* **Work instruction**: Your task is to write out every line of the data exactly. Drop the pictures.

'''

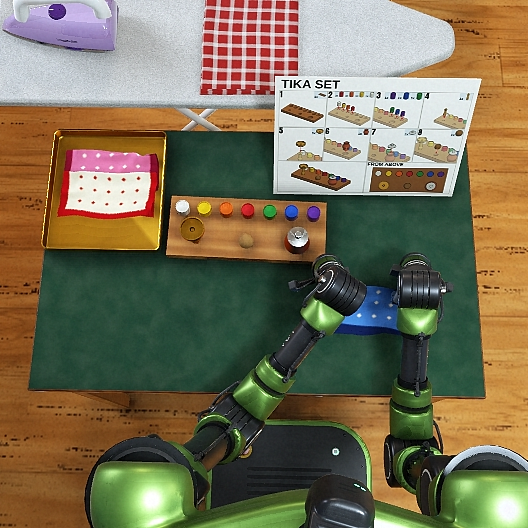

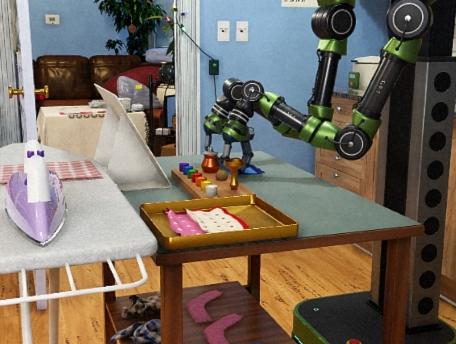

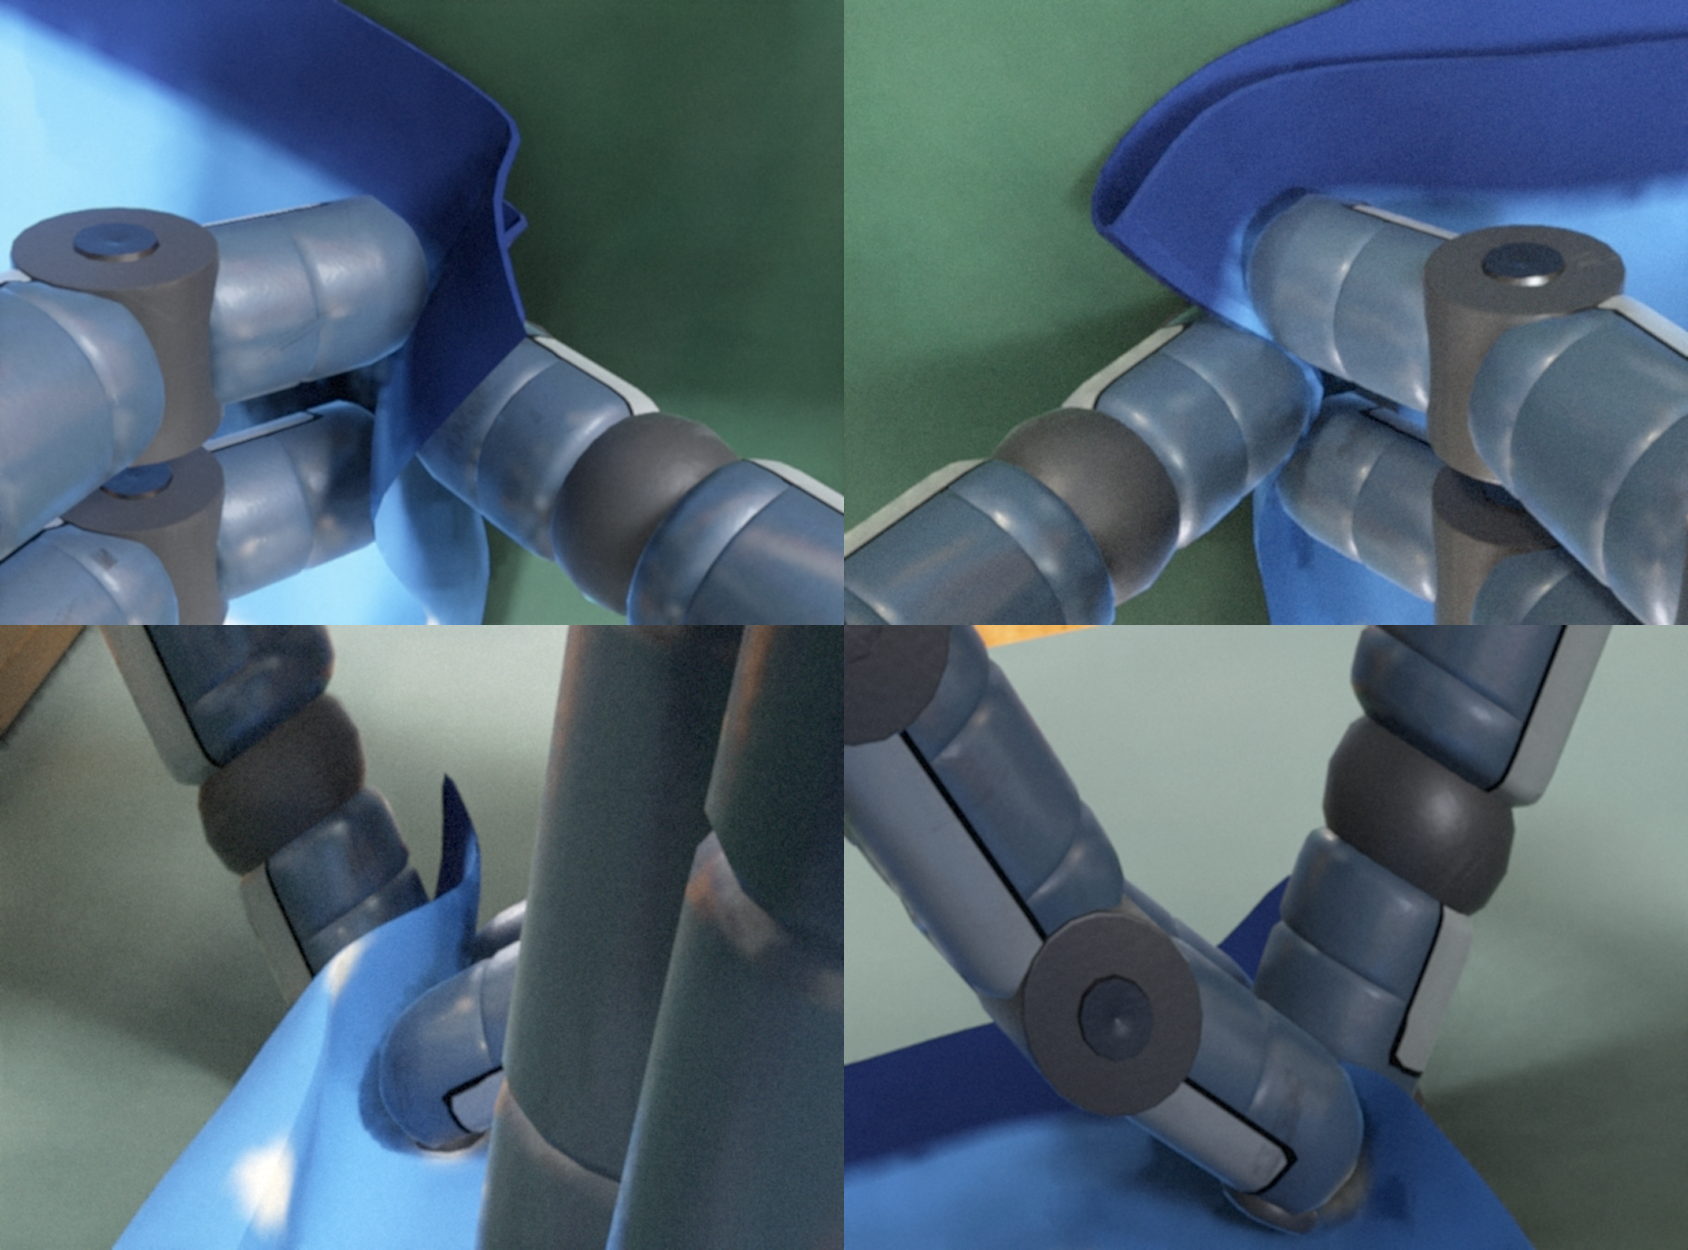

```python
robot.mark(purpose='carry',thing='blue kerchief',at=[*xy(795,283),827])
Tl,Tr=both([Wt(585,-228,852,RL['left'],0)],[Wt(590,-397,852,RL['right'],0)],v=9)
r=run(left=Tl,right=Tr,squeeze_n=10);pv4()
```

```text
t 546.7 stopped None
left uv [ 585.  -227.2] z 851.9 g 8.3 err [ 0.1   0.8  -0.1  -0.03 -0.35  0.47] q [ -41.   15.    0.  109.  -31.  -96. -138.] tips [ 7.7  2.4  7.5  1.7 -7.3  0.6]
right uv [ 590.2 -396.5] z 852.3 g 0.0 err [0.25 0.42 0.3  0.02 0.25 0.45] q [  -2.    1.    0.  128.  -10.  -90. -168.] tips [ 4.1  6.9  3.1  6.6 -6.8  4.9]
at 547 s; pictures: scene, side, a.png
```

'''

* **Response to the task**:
```python
robot.mark(purpose='carry',thing='blue kerchief',at=[*xy(795,283),827])
Tl,Tr=both([Wt(585,-228,852,RL['left'],0)],[Wt(590,-397,852,RL['right'],0)],v=9)
r=run(left=Tl,right=Tr,squeeze_n=10);pv4()
```

```text
t 546.7 stopped None
left uv [ 585.  -227.2] z 851.9 g 8.3 err [ 0.1   0.8  -0.1  -0.03 -0.35  0.47] q [ -41.   15.    0.  109.  -31.  -96. -138.] tips [ 7.7  2.4  7.5  1.7 -7.3  0.6]
right uv [ 590.2 -396.5] z 852.3 g 0.0 err [0.25 0.42 0.3  0.02 0.25 0.45] q [  -2.    1.    0.  128.  -10.  -90. -168.] tips [ 4.1  6.9  3.1  6.6 -6.8  4.9]
at 547 s; pictures: scene, side, a.png
```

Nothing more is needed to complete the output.